The vicious cycles continue to spiral, contributing to another sad thing about America—that the prejudice of China-bashing will be extended to all Asians—Asian Americans included—and not just the Chinese or Chinese Americans.
Take for example Japan-bashing in the 1980s. When Japan was enjoying global economic success, the resultant resentment affected all Asian Americans. In a notorious incident, Chinese American Vincent Chin was mistaken as Japanese and murdered in Detroit, where the auto industry was hit hard by Japanese imports. Racial prejudice had improved since, but not close to the extent of disappearance.
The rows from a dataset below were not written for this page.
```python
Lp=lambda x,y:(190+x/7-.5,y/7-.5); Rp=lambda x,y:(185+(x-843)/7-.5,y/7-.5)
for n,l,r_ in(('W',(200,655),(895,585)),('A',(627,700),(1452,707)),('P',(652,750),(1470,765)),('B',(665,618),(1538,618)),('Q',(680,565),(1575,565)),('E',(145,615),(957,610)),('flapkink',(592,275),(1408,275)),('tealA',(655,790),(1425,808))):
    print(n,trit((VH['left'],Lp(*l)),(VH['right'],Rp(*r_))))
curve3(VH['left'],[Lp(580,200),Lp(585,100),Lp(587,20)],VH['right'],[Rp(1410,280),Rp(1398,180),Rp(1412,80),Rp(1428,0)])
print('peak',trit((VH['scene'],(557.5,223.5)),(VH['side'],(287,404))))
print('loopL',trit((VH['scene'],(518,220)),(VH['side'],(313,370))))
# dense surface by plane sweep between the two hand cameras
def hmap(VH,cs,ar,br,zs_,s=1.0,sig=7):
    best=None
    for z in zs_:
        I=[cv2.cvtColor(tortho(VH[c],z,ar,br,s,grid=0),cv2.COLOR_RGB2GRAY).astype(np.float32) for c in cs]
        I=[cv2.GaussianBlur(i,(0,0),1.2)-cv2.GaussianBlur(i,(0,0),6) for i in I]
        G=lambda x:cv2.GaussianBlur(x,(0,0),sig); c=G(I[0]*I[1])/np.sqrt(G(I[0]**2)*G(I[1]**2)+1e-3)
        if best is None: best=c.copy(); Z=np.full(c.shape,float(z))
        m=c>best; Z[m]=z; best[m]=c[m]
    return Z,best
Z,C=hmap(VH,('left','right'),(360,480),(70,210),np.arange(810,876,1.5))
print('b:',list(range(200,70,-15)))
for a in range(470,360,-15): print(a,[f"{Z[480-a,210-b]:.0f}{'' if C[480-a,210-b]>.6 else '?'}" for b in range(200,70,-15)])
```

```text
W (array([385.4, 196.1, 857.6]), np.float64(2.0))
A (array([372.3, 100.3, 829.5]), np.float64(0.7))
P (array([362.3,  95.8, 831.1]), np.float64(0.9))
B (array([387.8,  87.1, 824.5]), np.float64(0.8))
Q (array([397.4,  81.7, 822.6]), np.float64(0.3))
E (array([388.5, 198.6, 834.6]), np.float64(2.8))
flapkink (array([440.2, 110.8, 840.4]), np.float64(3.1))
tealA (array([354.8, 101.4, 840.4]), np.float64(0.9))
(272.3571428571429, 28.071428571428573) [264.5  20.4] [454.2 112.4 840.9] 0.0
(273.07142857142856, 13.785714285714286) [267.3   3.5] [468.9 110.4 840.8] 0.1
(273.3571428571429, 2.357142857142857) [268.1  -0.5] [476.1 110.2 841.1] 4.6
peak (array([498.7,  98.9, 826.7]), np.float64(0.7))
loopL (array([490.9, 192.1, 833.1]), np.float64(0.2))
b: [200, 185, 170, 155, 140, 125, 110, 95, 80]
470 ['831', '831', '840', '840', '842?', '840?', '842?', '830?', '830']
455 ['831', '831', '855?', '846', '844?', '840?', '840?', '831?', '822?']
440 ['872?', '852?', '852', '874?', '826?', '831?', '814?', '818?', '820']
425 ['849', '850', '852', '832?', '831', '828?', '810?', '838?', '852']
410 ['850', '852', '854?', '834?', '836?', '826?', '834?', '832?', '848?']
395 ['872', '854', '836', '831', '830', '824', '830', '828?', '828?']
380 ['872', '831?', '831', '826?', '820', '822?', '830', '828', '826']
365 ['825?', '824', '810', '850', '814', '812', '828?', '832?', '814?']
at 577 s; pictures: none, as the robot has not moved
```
Then what are Asian Americans who distrust—or are victims of—the Chinese government to do? Balance, I believe. The complicated, confusing state of our world will make better sense if we remember that we’re at once Asian Americans, citizens of the world and members of the human race. Decisions personal and collective are better made by striking an equilibrium between those interests. Asian Americans are considered the best educated minority—not better, just better educated. We can integrate that with the Asian culture’s tradition of moderation and shunning of polarization, striving towards educated actions that eschew the “we-good, them-bad” simpleminded self-righteousness that had served humanity so poorly.
With our Asian heritage, Asia’s diversity naturally results in diversity among us. For those of us whose “home countries” are at odds with each other, Asian issues can be divisive for our American experience, especially for immigrants with grievances that need redress. When we have problems with China, where dissent is often stifled with harsh measures, by all means express our disapproval.
But we must not forget that American involvement in Asia could lead to great damages equal to or even more severe than the last Cold War. That would not be good for Asia, America and the world.
Immigrants had proven to have contributed to the productivity and cultural vitality of their adopted land. Asian Americans can further contribute to America by using our Asian experience to give our adopted country a better perspective in interacting with the increasingly globalized world. Even more importantly, we can help America adapt to a world fast becoming less and less Western-centric, as a truly equal world should be.
Many things can be done, but I’ll stop short of making suggestions for action. Instead, I invite those who act—or want to act—to contemplate the views expressed here and make their own decisions.